Il secondo tempo comincia male per i giallorossi, che sembrano essere tornati in campo con la sola intenzione di difendere il misero gol di vantaggio. Il Siviglia ha aggiunto Suso e Lamela alle sue proiezioni offensive e non aspetta altro. Chiudendosi dietro, la Roma lascia avanzare gli andalusi ai limiti della propria area per buttare cross nelle mischie davanti a Rui Patricio: non è che fino adesso hanno mostrato molte altre idee di gioco, ma se gli dai queste opportunità, prima o poi la dea bendata si volta dall’altra parte. E difatti. Al nono minuto, Ocampos arriva quasi indisturbato vicino alla bandierina e butta la palla in mezzo. Nel gran calderone, Mancini anticipa tutti e infila Rui Patricio. Autogol e uno a uno. Colpita alla schiena, la Roma ritorna a giocare, e appena lo fa si vede la differenza. Cross per Smalling sul secondo palo, che schiaccia di testa su Bounou. Al 67’, grande confusione in area del Siviglia, e Abraham a due passi dal portiere colpisce col destro, Bounou rinvia, e Ibanez calcia fuori. Purtroppo, Dybala, di gran lunga il migliore in campo, non ce la fa più per i crampi, e Mourinho è costretto a sostituirlo con Wijnadium. Al 75’ brivido per i tifosi della Roma: Ocampos in area cade su un intervento di Ibanez, che però colpisce anche il pallone. Taylor prima assegna il rigore, ma richiamato dal Var ritorna sulla sua decisione. All’81’ il dubbio si sposta sull’area opposta, per un tocco di mano su cross di Matic. Controllo al check, ma niente rigore anche stavolta. Poi altra grande occasione per la Roma, con Belotti, pescato dietro la difesa da una punizione di Pellegrini, che spara al volo costringendo Bounou a una parata miracolosa. I giallorossi, con l’uscita di Dybala, sembrano aver perso davvero molto. Se Dybala è stato l’uomo in più della Roma, Wijnadium è assolutamente quello in meno. Gli ultimi minuti dei tempi regolamentari sono una sofferenza, perché la Roma, sotto l’assedio del Siviglia non riesce più a uscire e fra un cross e l’altro, prima En-Nesyri la manda poco sopra la traversa, poi ci prova Duso, Rui Patricio non trattiene, e dopo un gran batti e ribatti alla fine Fernando non trova la porta.

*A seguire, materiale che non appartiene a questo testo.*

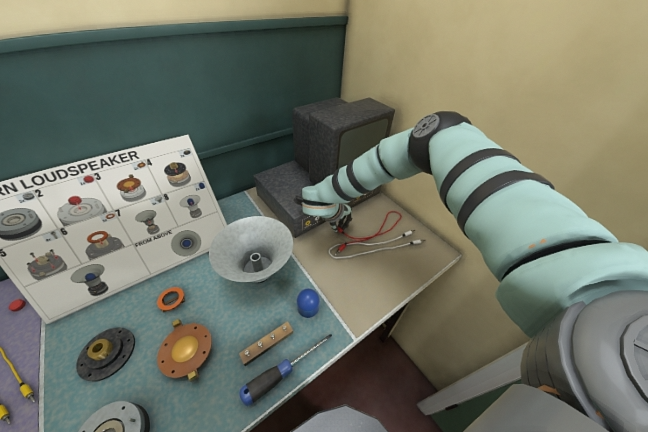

Si va ai supplementari. Sono trenta minuti, anzi almeno quaranta di una vera e propria agonia, con giocatori stremati, da una parte e dall’altra, che vagano per il campo correndo con la bava alla bocca come dei cavalli sull’orlo del collasso o crollando a terra per i crampi. Mourinho è costretto a togliere Matic, Pellegrini, Celik. Anche Smalling non ce la fa più, ma resiste stoicamente. E in tutto questo tempo di sofferenza infinita, una sola squadra va vicino al gol, proprio a un secondo dalla fine e sull’ultomo cross nella mischia del Siviglia, Smalling colpisce la traversa. Serata maledetta. Non restano che i rigori. Ma la Roma i suoi rigoristi non li ha più, sono usciti Dybala, Pellegrini, Abraham e a difendere la porta degli andalusi c’è l’eroe marocchino dei mondiali, un grande portiere pararigori come Bounou. Destino quasi segnato. E’ una beffa, e va proprio così. E quando Montiel sbaglia il suo tiro decisivo dal dischetto, Taylor glielo fa ripetere, che uno non ha capito perché, ma tanto non c’è niente da fare. E Montiel non sbaglia più.